On Tuesday, June 25, 2013, the United States Supreme Court made a disturbing ruling that could be a major setback to voters’ rights and voter protections. In Shelby County v. Holder, the Court ruled that Section 4(b) of the Voting Rights Act is unconstitutional for purposes of identifying the jurisdictions that must submit voting changes for federal review (pre-clearance) before they can be implemented. Section 4(b) is also referred to as the coverage formula. While many experts were braced for the Court to find Section 5 (pre-clearance) unconstitutional, ruling Section 4(b) unconstitutional effectively makes Section 5 “toothless” unless Congress enacts a new coverage formula.

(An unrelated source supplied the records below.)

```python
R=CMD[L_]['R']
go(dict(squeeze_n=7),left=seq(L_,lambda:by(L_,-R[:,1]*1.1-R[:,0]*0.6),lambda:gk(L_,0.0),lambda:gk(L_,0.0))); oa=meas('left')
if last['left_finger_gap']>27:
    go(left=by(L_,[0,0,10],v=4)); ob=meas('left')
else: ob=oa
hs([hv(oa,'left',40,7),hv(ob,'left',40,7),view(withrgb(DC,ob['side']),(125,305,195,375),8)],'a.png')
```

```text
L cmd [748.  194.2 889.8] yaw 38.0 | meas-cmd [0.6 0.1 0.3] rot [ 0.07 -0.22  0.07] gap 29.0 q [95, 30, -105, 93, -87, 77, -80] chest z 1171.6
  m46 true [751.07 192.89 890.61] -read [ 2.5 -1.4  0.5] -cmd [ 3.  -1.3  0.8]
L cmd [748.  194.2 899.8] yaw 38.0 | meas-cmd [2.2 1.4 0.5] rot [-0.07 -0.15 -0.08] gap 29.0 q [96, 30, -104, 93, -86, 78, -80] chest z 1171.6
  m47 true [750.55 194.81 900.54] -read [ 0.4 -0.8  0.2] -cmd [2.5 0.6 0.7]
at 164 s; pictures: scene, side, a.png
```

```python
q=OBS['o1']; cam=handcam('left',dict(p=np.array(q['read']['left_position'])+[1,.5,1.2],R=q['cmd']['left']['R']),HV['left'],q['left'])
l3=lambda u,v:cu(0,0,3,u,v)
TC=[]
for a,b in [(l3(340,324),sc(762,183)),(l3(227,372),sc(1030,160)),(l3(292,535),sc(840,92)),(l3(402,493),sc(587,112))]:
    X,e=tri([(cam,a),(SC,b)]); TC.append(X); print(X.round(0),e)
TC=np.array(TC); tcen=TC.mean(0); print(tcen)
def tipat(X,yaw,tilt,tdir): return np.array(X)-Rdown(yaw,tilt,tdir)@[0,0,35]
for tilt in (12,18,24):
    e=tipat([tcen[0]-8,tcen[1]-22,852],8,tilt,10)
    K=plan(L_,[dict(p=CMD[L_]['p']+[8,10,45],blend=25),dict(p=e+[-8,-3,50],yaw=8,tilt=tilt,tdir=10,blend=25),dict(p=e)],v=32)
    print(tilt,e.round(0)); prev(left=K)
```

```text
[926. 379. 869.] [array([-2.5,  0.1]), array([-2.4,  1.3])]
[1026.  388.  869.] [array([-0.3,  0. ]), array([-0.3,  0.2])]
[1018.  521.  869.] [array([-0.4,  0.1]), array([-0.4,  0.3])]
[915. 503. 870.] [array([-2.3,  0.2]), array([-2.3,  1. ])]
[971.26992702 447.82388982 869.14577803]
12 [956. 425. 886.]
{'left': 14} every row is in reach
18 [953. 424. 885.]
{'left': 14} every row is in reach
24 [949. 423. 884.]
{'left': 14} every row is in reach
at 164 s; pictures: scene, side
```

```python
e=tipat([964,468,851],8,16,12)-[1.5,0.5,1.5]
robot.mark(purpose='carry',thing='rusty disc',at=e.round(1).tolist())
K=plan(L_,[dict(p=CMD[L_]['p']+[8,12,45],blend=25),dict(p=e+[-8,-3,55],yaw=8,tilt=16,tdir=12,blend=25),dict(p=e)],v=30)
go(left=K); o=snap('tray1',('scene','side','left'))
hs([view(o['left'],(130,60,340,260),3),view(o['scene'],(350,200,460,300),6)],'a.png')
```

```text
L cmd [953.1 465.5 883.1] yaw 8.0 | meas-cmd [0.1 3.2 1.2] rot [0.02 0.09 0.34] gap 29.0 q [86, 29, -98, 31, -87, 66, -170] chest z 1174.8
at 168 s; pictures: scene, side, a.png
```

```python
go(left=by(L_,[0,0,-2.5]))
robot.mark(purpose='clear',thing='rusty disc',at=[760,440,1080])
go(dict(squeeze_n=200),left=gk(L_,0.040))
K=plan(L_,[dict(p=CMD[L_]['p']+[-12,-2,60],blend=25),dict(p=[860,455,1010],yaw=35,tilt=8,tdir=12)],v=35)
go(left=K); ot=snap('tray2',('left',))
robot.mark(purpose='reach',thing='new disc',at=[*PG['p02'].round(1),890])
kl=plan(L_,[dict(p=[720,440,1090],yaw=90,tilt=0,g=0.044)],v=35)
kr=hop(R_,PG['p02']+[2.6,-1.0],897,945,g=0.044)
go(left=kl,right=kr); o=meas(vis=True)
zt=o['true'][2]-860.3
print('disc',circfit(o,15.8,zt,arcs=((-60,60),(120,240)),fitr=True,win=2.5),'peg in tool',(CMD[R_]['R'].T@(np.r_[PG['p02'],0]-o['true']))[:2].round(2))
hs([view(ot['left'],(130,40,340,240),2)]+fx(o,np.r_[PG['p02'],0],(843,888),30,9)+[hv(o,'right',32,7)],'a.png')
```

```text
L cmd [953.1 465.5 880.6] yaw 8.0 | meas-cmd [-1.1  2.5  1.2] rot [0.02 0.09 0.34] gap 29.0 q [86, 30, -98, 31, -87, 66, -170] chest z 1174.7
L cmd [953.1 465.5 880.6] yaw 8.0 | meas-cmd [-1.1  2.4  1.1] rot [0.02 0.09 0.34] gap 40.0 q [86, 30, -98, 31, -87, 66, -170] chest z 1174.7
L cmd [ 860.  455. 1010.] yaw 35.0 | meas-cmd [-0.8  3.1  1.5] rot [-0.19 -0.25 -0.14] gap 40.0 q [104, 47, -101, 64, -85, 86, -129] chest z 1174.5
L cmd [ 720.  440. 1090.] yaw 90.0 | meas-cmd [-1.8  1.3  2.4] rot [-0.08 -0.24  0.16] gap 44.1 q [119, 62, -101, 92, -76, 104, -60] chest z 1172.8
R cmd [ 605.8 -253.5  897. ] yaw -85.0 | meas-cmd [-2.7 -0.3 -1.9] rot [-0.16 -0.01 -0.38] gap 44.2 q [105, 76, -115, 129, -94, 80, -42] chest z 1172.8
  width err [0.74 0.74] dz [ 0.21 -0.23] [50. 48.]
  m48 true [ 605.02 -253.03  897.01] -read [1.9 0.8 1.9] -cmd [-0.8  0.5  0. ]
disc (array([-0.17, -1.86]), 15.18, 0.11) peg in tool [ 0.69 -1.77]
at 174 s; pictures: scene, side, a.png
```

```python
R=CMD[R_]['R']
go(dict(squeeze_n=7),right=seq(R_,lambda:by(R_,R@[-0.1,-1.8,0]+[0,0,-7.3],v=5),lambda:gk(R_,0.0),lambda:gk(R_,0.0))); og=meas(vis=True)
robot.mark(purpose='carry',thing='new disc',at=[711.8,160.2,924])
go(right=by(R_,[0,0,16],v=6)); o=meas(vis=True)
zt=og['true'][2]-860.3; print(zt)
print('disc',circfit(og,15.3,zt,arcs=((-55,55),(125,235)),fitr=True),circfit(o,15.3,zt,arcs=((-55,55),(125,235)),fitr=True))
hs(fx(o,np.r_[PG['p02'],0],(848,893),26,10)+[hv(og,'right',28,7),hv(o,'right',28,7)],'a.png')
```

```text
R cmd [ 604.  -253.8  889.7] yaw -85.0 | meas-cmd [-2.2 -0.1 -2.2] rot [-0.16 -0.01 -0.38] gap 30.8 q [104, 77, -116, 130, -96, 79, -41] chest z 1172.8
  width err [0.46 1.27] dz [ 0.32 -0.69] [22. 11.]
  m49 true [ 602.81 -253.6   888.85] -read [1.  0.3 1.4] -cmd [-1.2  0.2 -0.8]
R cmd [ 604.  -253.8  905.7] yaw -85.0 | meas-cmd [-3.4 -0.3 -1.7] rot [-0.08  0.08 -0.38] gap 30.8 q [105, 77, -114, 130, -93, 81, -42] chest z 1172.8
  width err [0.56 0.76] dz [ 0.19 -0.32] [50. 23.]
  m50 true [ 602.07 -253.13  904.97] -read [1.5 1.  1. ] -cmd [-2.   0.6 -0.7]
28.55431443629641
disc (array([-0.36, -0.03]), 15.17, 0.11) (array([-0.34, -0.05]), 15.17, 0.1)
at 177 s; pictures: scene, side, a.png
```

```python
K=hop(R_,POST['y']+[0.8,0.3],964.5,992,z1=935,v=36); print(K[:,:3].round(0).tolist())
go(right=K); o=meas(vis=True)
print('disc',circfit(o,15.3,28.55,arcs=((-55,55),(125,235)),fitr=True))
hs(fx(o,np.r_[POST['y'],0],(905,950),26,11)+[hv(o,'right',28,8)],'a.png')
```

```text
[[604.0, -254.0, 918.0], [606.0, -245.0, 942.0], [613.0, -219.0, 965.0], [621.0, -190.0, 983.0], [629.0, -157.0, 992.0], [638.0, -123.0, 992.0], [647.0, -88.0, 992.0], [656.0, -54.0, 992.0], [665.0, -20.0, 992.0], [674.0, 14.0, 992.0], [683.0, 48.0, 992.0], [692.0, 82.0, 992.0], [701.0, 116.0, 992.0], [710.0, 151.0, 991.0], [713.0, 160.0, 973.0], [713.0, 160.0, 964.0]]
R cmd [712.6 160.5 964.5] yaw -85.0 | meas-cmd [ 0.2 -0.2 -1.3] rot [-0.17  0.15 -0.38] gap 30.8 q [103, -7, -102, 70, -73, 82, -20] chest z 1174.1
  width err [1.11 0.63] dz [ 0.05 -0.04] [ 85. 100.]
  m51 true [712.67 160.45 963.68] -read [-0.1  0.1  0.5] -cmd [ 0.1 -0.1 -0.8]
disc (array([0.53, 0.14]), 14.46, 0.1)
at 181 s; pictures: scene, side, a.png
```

While the issue of voters’ rights is a priority social justice concern for the National Association of Social Workers (NASW), the Voters Rights Act of 1965 is of particular interest to NASW. Whitney M. Young, Jr., one of the country’s key civil rights leaders who fought for, and eventually won passage of the Voters Rights Act of 1965, also served as NASW President from 1969 to 1971.
Given its history as a frontline leader in the fight for civil rights, NASW has a strong and unyielding commitment to the continued protection of one of America’s most fundamental rights. Chief Justice Roberts, in his opinion, acknowledged that the country still has racial discrimination. Yet, the Court’s decision on Section 4(b) will likely lead to many discriminatory voter suppression laws in states that have histories of voting rights violations. The Court also ignored the fact that Congress had reauthorized the Voters Rights Act in 2006 with overwhelming bipartisan support.
The Supreme Court’s decision on June 25, 2013, suggested that it is left to Congress to develop a new formula that replaces the one in Section 4(b) that the Court found unconstitutional. NASW urges Congress to move quickly to rework Section 4(b). NASW is committed to restoring this critical protection and will actively work with our coalition partners to this end.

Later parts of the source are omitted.